A List of Things That Didn't Kill Me (29 page)

When we got back to San Diego, I did my usual thing of going to the beach. Only now I wore both my shorts and a T-shirt to swim in. I never took my shirt off in front of anyone again, if I could help it.

*   *   *

Late that spring, as I was nearing the end of my school year—such as it was—and thinking about going to Point Loma High School, Dad came down and knocked on my door.

“Yeah?” I said. I was sprawled in bed watching TV. As usual.

“Hey, Jason,” Dad said, poking his head into my room. “I just got off the phone with Charles.”

“How's he doing?” I asked.

“Billy died.”

I looked at Dad. He looked like he was worrying more about me than thinking about what this might mean for him. I couldn't decide if it would be better to get upset or seem like I was okay.

“That's too bad,” I said. “Did it … how did it happen?”

“He just died. Pneumonia.”

“The AIDS kind?” I didn't seem to be able to stop myself from asking.

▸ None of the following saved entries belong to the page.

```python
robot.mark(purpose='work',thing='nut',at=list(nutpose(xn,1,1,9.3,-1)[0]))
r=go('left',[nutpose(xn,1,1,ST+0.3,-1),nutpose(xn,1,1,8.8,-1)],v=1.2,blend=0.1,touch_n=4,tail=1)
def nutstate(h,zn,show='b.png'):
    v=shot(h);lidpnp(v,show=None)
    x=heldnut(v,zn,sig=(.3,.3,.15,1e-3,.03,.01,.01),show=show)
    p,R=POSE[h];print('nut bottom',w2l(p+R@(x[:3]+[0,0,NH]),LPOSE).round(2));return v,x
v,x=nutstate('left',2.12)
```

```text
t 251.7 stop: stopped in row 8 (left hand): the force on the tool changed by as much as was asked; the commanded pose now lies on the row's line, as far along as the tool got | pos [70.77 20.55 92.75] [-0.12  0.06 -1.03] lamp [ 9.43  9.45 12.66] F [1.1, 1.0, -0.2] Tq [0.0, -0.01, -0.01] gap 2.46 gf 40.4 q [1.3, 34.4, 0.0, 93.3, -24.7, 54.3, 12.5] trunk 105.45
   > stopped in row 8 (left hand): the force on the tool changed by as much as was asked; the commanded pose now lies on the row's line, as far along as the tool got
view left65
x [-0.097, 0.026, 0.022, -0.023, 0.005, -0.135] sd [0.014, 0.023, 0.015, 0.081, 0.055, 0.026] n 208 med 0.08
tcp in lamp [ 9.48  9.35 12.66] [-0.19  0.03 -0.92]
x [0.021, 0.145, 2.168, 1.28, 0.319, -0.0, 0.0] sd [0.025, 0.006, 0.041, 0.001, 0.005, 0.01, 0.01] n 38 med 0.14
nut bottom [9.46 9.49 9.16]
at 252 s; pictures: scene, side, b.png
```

“Yeah,” Dad said. “That kind.”

I looked at the wall above my TV and thought about Billy, tied to a stump, naked, and shot full of arrows.

“Okay,” I said. “Thanks.”

Dad lingered at the door for a second, then closed it and went back upstairs.

 

44

Near the end of our first summer in San Diego, Dad's boss got busted for tax evasion. Dad called a kind of family meeting to tell me about it.

“That still works?” I asked incredulously. Having been educated mostly by television, I couldn't find Kansas on a map, but I knew the Untouchables had put Al Capone away for tax evasion in 1931. I would have expected any competent criminal to know how to avoid such a thing.

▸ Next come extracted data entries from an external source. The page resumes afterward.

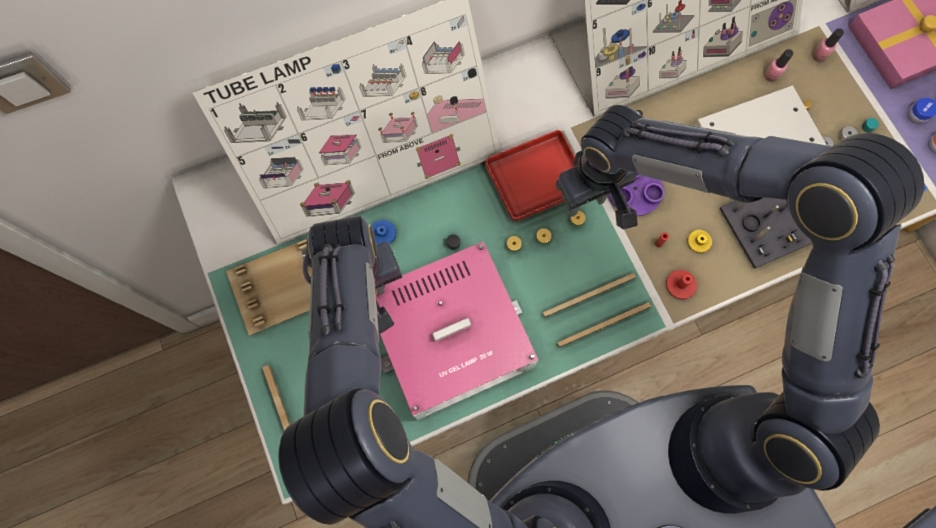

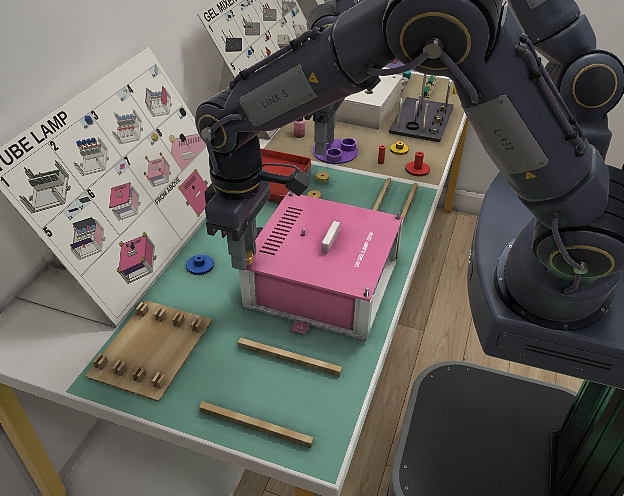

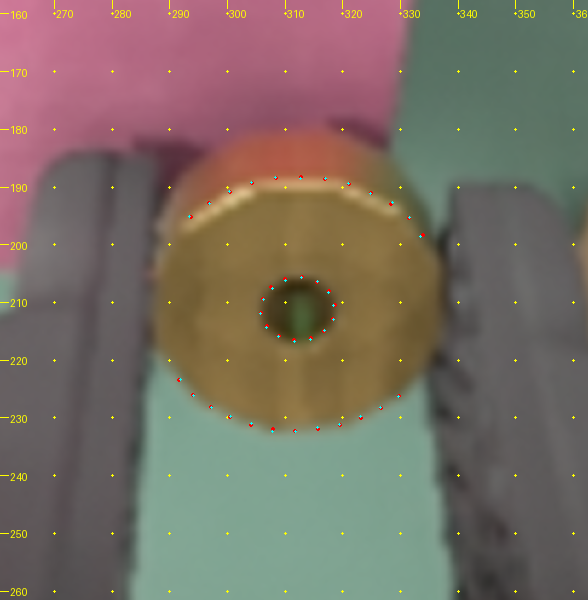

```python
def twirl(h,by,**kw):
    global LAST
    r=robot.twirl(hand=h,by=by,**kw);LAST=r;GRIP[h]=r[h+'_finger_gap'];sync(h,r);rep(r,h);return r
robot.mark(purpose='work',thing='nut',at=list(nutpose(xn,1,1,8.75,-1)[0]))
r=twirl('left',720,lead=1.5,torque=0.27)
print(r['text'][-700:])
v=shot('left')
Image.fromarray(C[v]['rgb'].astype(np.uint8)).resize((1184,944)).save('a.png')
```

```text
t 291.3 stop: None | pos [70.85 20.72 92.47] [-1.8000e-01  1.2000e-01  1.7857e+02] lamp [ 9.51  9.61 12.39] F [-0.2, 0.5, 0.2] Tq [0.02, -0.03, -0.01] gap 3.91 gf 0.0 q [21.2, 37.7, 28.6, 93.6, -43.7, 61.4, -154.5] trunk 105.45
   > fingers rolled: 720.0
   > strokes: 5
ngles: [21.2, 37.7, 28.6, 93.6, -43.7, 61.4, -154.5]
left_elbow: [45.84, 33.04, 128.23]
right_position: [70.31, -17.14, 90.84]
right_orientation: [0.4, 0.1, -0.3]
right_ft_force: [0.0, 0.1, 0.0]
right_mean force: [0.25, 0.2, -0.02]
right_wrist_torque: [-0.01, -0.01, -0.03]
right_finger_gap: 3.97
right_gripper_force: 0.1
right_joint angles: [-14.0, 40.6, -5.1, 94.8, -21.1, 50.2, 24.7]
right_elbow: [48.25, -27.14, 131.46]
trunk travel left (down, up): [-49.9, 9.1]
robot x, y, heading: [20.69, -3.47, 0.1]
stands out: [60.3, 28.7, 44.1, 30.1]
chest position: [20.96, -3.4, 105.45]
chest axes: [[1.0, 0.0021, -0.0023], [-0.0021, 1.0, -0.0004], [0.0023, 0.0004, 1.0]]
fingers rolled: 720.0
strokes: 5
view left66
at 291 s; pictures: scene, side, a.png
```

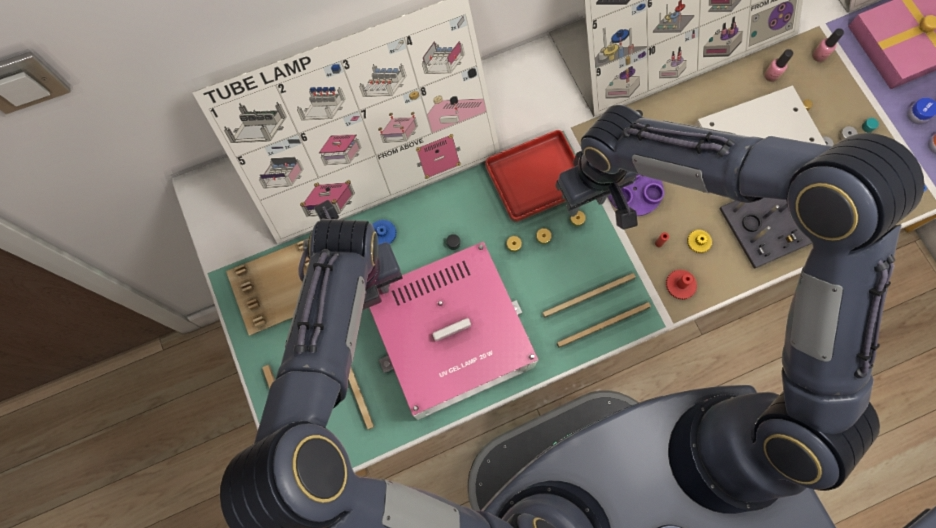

“Well,” Dad said. “It was sort of the lesser of two evils. He's been having some trouble with his in-laws. They've never really trusted him because he married into the family business, and I guess there's been some talk of maybe, you know, sending someone up here to blow his brains out over some perceived accounting irregularities. Or something. He was kind of vague on the details. So he may have engineered this tax thing so he could take a little break in Club Fed. Give everyone a chance to calm down.”

“How long a little break?” I asked.

“Twelve to eighteen months. Give or take.”

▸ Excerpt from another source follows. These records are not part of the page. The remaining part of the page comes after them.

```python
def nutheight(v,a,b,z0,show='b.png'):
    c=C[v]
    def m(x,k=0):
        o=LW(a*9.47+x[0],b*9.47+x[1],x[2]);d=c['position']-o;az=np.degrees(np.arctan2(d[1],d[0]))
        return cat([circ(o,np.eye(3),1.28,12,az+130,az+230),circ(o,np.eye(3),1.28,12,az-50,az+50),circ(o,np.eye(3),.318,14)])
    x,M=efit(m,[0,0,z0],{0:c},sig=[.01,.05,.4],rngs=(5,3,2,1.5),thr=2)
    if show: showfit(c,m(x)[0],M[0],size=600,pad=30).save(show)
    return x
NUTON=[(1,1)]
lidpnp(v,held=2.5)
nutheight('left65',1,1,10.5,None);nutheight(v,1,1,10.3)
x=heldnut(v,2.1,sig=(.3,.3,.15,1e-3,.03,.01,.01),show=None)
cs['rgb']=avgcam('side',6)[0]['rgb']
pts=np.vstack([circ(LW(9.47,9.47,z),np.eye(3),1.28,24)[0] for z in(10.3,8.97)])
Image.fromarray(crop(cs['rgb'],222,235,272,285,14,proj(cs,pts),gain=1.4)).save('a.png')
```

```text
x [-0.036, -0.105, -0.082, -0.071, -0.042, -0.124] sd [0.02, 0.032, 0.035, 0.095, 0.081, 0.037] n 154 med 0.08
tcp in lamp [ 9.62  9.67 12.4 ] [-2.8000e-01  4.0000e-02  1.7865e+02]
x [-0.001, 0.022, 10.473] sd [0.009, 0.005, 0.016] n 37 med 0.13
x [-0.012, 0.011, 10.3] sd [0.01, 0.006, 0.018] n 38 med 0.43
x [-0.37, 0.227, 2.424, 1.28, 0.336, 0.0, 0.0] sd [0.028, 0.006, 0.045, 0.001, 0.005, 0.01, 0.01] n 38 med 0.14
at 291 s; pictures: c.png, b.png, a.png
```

“Okay. So—” I realized why he was telling me this. “You don't have a job anymore.”

“Right,” Dad said.

“So what's that mean?”

“Well,” Dad said. “We said we'd give this a year. We have our contingency plan back in Seattle, and that runs out in October. I can probably set something up again here. Something like what we had with Karl, or something better. But if we're going to leave, now's—”

“Let's go,” I said.

“Well, I was—”

“What did Bruce say?” I asked.

“He wants to go back, too.”

I wasn't surprised to hear that. Bruce hadn't been having an easy time of it in San Diego either. He wasn't as bored and lonely as I was, but he seemed to have a hard time matching the Southern California temperament. Which he and I agreed was uniformly rude and standoffish. It was pretty much the only thing we agreed on, besides our mutual love of Elvira, Mistress of the Dark, the campy hostess of a late-night TV show.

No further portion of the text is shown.